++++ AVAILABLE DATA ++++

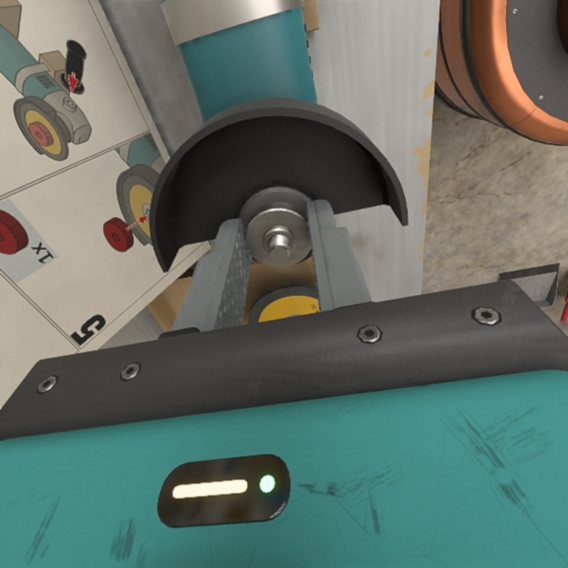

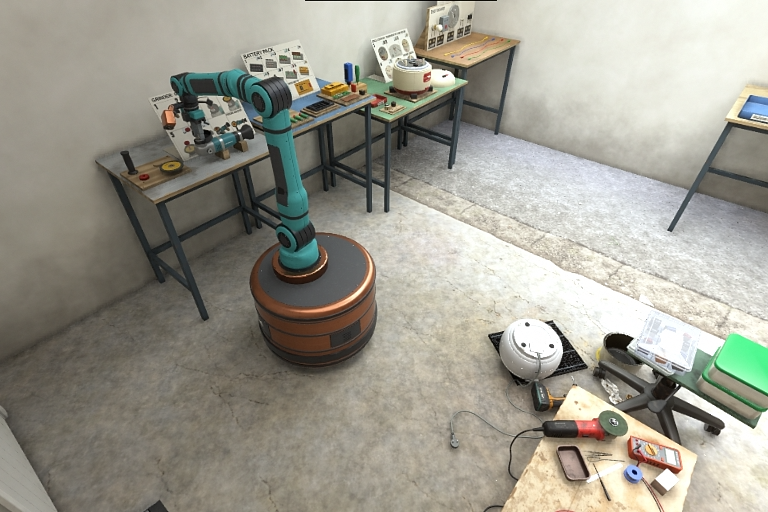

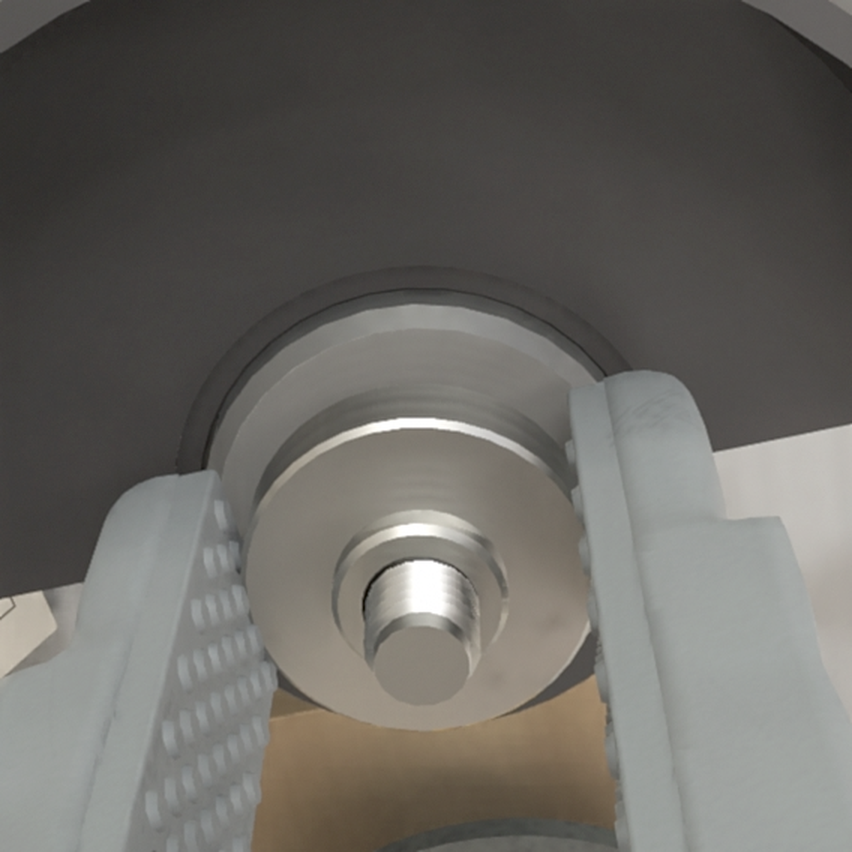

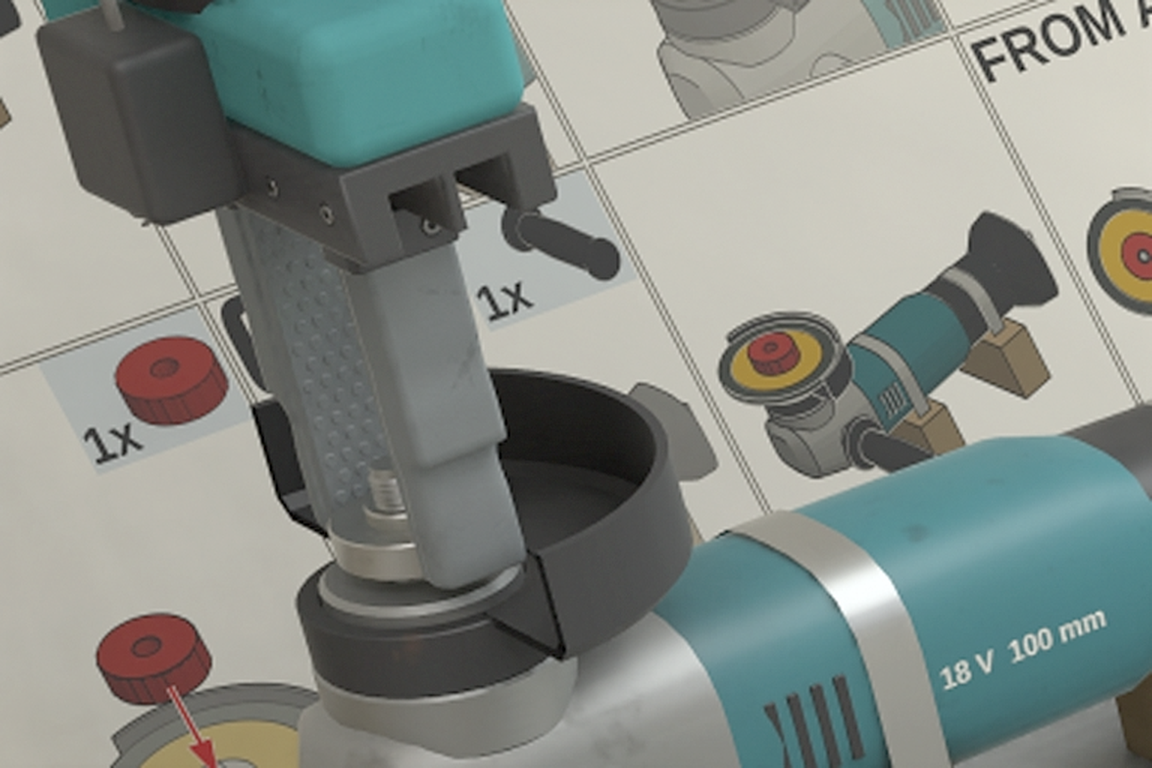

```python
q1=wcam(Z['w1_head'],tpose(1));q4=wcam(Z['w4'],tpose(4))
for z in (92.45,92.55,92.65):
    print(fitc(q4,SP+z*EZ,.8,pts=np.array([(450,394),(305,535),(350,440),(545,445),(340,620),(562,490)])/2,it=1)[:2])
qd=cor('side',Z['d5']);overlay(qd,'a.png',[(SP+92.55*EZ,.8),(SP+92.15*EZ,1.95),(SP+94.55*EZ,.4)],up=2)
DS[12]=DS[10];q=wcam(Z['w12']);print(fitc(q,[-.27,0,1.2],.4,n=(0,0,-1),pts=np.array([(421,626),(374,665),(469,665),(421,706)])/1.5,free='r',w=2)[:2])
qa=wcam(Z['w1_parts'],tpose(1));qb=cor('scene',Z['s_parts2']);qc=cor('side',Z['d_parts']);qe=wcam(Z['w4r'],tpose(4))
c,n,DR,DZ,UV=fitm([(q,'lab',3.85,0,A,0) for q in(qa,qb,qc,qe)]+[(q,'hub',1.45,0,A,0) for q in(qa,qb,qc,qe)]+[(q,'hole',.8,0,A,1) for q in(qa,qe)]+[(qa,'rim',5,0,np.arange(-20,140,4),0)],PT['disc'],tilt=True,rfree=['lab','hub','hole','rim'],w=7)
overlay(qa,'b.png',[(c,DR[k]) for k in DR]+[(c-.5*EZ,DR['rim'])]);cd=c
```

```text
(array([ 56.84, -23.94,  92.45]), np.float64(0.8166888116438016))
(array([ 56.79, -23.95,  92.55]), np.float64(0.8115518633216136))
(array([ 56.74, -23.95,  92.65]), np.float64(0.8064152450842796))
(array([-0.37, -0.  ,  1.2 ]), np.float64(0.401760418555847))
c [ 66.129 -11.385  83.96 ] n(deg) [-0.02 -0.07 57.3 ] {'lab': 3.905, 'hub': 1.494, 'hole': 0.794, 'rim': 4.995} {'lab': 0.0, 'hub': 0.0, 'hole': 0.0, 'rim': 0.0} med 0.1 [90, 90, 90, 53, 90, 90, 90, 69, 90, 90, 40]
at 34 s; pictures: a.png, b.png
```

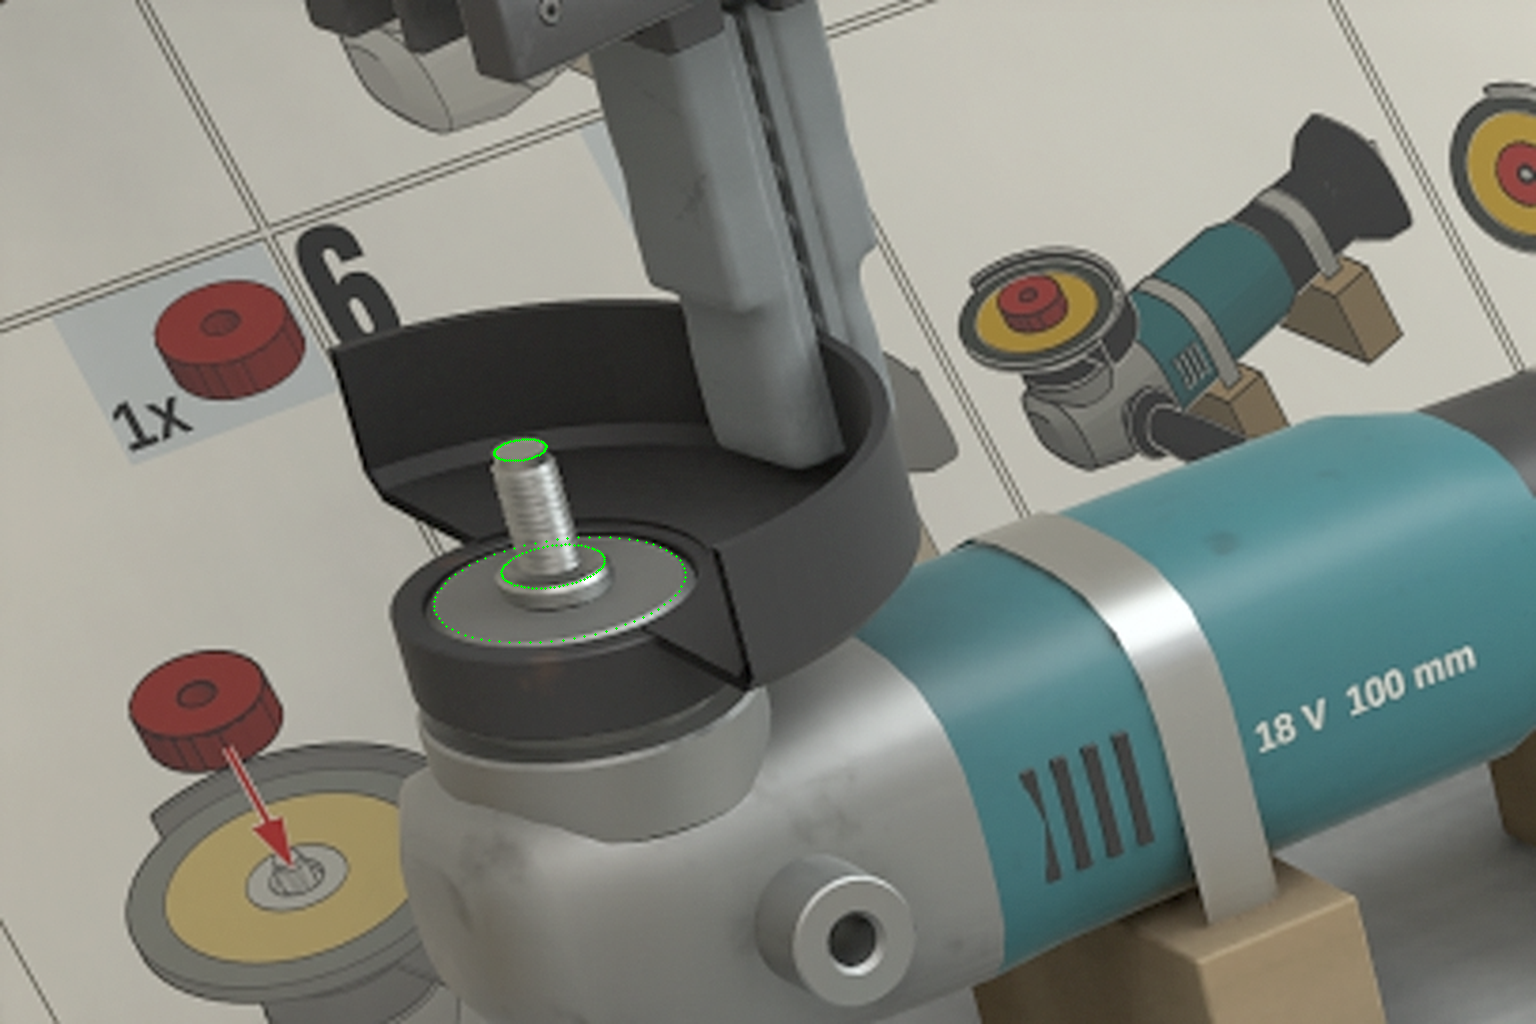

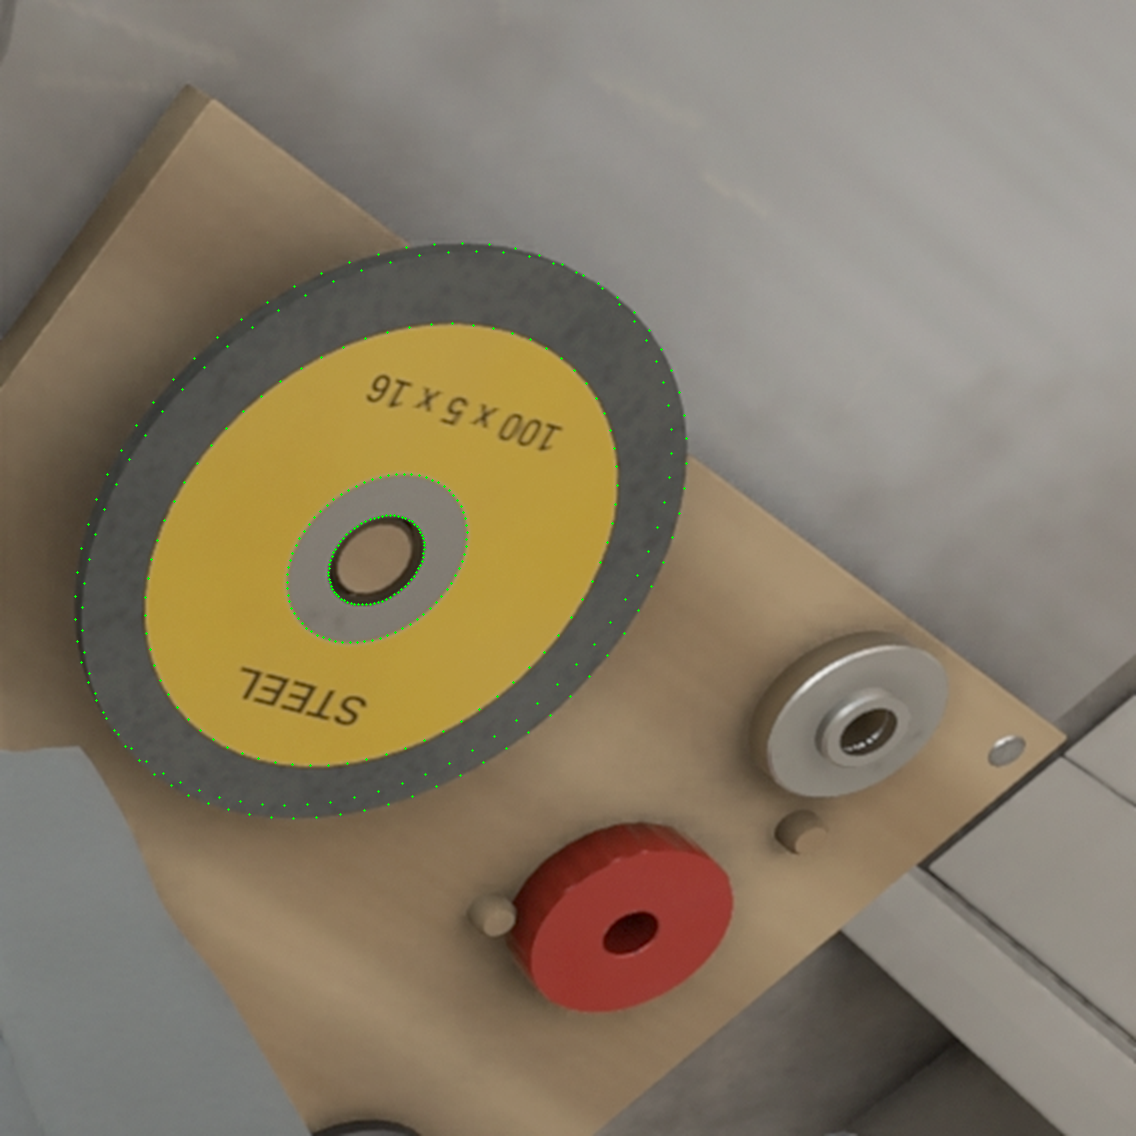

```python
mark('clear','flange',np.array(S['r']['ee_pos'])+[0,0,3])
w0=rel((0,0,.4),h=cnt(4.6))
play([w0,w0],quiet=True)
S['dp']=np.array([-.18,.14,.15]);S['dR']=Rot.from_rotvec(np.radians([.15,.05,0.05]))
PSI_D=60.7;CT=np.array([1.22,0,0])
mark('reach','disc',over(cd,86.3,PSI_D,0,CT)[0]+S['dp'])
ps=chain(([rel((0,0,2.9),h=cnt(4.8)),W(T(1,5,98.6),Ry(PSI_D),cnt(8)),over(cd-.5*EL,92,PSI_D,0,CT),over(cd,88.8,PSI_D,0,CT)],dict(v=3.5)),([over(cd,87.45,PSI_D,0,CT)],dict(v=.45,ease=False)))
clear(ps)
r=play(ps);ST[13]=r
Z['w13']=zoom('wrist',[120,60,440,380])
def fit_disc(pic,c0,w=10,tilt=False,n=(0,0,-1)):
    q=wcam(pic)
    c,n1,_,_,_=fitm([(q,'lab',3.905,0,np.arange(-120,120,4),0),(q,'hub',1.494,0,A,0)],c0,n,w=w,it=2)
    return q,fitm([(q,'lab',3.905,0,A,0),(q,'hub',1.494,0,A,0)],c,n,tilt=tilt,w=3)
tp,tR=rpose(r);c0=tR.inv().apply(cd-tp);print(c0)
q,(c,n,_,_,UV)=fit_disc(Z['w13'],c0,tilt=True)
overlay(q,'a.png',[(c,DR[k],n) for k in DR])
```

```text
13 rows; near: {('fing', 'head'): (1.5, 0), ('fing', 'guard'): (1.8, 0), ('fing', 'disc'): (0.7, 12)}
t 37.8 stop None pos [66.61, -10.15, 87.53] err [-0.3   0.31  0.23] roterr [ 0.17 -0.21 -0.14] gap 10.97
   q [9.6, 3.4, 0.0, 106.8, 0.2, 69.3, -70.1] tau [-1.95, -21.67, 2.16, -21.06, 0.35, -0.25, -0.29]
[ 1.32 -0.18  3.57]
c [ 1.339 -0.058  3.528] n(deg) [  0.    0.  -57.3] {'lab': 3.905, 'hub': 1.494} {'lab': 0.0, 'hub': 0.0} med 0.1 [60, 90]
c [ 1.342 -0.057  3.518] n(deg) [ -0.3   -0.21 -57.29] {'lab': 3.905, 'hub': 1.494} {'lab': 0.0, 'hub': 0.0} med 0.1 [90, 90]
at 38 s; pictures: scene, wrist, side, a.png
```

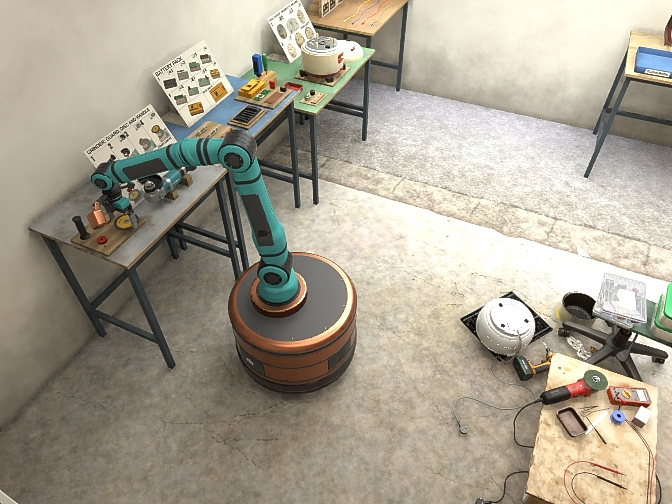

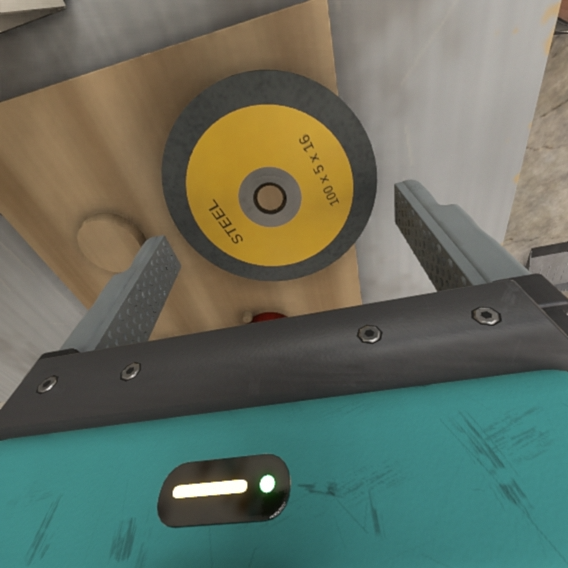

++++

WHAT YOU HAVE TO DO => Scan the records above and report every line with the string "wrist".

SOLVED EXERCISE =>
Z['w13']=zoom('wrist',[120,60,440,380])
at 38 s; pictures: scene, wrist, side, a.png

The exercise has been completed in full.